Why The (Obvious) Discomfort Ben?

Courtesy of Karl Denninger at The Market Ticker

Heh heh heh….

Snippets this time, since I’m on vacation….

The economic expansion that began in the middle of last year is proceeding at a moderate pace, supported by stimulative monetary and fiscal policies. Although fiscal policy and inventory restocking will likely be providing less impetus to the recovery than they have in recent quarters, rising demand from households and businesses should help sustain growth. In particular, real consumer spending appears to have expanded at about a 2-1/2 percent annual rate in the first half of this year, with purchases of durable goods increasing especially rapidly.

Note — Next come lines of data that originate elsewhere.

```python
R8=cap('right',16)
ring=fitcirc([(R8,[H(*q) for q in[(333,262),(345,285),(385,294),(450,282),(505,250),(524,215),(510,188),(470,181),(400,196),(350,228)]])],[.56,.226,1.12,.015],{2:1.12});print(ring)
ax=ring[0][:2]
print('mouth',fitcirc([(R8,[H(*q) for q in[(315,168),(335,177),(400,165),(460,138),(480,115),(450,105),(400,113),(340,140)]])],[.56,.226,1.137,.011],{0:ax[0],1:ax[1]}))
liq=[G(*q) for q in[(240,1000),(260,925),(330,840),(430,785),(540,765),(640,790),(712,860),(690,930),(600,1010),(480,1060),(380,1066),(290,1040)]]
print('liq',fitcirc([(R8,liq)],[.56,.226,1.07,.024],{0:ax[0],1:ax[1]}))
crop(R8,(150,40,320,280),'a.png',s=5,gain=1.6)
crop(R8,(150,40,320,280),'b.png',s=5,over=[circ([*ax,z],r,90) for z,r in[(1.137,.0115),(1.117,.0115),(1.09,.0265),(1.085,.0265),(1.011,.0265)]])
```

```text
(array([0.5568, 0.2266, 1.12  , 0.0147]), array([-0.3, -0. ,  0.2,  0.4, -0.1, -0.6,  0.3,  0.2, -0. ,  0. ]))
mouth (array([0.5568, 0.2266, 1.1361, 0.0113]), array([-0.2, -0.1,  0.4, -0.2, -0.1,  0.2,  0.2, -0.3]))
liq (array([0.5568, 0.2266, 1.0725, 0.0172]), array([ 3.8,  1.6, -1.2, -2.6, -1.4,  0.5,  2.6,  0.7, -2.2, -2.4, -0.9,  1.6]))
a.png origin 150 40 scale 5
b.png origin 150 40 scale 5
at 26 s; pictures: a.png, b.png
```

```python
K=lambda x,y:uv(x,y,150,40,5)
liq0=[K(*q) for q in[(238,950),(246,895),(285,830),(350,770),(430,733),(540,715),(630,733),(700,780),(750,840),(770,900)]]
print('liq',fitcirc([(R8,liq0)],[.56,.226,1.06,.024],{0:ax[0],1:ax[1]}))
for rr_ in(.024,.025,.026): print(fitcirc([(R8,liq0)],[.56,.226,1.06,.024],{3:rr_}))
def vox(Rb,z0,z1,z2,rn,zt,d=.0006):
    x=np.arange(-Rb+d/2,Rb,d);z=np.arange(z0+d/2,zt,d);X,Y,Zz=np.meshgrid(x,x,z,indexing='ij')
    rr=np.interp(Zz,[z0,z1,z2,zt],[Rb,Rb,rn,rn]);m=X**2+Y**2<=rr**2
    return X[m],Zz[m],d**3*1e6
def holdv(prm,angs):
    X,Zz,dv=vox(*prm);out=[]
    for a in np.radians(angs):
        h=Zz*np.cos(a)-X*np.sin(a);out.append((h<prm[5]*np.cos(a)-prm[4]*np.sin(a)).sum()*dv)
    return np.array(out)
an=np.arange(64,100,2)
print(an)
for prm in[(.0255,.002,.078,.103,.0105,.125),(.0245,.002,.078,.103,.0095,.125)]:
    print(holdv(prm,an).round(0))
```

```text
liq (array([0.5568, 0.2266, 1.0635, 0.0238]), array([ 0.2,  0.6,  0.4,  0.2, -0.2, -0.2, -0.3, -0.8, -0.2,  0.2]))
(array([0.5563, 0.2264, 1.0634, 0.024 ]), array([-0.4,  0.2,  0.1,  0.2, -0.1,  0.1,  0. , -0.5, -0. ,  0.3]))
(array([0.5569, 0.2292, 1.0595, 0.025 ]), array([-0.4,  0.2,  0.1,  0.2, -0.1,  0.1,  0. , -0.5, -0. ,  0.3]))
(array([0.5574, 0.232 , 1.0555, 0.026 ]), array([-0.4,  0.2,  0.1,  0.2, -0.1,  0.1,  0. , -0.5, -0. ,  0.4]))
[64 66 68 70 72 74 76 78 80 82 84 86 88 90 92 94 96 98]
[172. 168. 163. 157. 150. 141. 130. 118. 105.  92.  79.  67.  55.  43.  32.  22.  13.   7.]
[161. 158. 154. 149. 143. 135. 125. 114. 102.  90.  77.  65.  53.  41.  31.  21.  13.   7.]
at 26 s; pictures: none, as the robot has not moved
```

However, the housing market remains weak, with the overhang of vacant or foreclosed houses weighing on home prices and construction.

Uh huh.  Note the word appears.  In political circles this is known as a "weasel word", and gives the speaker an out if the claim turns out to be pure nonsense down the road (and it will.)

The most-important part of this paragraph, however, is the fact that it recognizes that the government has stepped in and replaced 11% of final demand with borrowed money.

Inflation has remained low. The price index for personal consumption expenditures appears to have risen at an annual rate of less than 1 percent in the first half of the year. Although overall inflation has fluctuated, partly reflecting changes in energy prices, by a number of measures underlying inflation has trended down over the past two years. The slack in labor and product markets has damped wage and price pressures, and rapid increases in productivity have further reduced producers’ unit labor costs.

Note the direct contradiction with the above paragraph (does Ben really think we’re dumb enough not to notice?)

Specifically, slack labor markets and increased output demands per unit of compensated labor means consumer income, that which should be driving spending, is trending downward.…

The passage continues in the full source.